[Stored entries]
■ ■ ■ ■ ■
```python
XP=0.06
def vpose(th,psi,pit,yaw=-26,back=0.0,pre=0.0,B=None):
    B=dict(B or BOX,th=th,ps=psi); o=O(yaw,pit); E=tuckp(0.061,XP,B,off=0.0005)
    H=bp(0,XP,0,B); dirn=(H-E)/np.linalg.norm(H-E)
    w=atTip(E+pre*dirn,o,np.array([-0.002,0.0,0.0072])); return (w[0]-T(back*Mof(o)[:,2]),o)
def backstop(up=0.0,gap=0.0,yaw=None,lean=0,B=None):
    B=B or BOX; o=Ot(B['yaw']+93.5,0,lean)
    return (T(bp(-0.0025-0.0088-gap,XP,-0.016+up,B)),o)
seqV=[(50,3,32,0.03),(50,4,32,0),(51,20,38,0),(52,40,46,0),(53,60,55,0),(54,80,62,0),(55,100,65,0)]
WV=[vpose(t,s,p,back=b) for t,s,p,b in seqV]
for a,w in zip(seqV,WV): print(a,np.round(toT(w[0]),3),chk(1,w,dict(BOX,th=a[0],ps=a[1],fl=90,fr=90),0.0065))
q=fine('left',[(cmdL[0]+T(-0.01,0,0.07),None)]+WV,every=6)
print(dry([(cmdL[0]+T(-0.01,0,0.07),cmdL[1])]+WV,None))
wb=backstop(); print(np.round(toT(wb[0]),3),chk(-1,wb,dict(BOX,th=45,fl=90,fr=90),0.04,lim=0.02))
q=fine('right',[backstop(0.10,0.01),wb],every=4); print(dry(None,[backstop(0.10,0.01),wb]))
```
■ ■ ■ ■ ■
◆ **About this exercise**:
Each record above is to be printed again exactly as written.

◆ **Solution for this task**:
```python
XP=0.06
def vpose(th,psi,pit,yaw=-26,back=0.0,pre=0.0,B=None):
    B=dict(B or BOX,th=th,ps=psi); o=O(yaw,pit); E=tuckp(0.061,XP,B,off=0.0005)
    H=bp(0,XP,0,B); dirn=(H-E)/np.linalg.norm(H-E)
    w=atTip(E+pre*dirn,o,np.array([-0.002,0.0,0.0072])); return (w[0]-T(back*Mof(o)[:,2]),o)
def backstop(up=0.0,gap=0.0,yaw=None,lean=0,B=None):
    B=B or BOX; o=Ot(B['yaw']+93.5,0,lean)
    return (T(bp(-0.0025-0.0088-gap,XP,-0.016+up,B)),o)
seqV=[(50,3,32,0.03),(50,4,32,0),(51,20,38,0),(52,40,46,0),(53,60,55,0),(54,80,62,0),(55,100,65,0)]
WV=[vpose(t,s,p,back=b) for t,s,p,b in seqV]
for a,w in zip(seqV,WV): print(a,np.round(toT(w[0]),3),chk(1,w,dict(BOX,th=a[0],ps=a[1],fl=90,fr=90),0.0065))
q=fine('left',[(cmdL[0]+T(-0.01,0,0.07),None)]+WV,every=6)
print(dry([(cmdL[0]+T(-0.01,0,0.07),cmdL[1])]+WV,None))
wb=backstop(); print(np.round(toT(wb[0]),3),chk(-1,wb,dict(BOX,th=45,fl=90,fr=90),0.04,lim=0.02))
q=fine('right',[backstop(0.10,0.01),wb],every=4); print(dry(None,[backstop(0.10,0.01),wb]))
```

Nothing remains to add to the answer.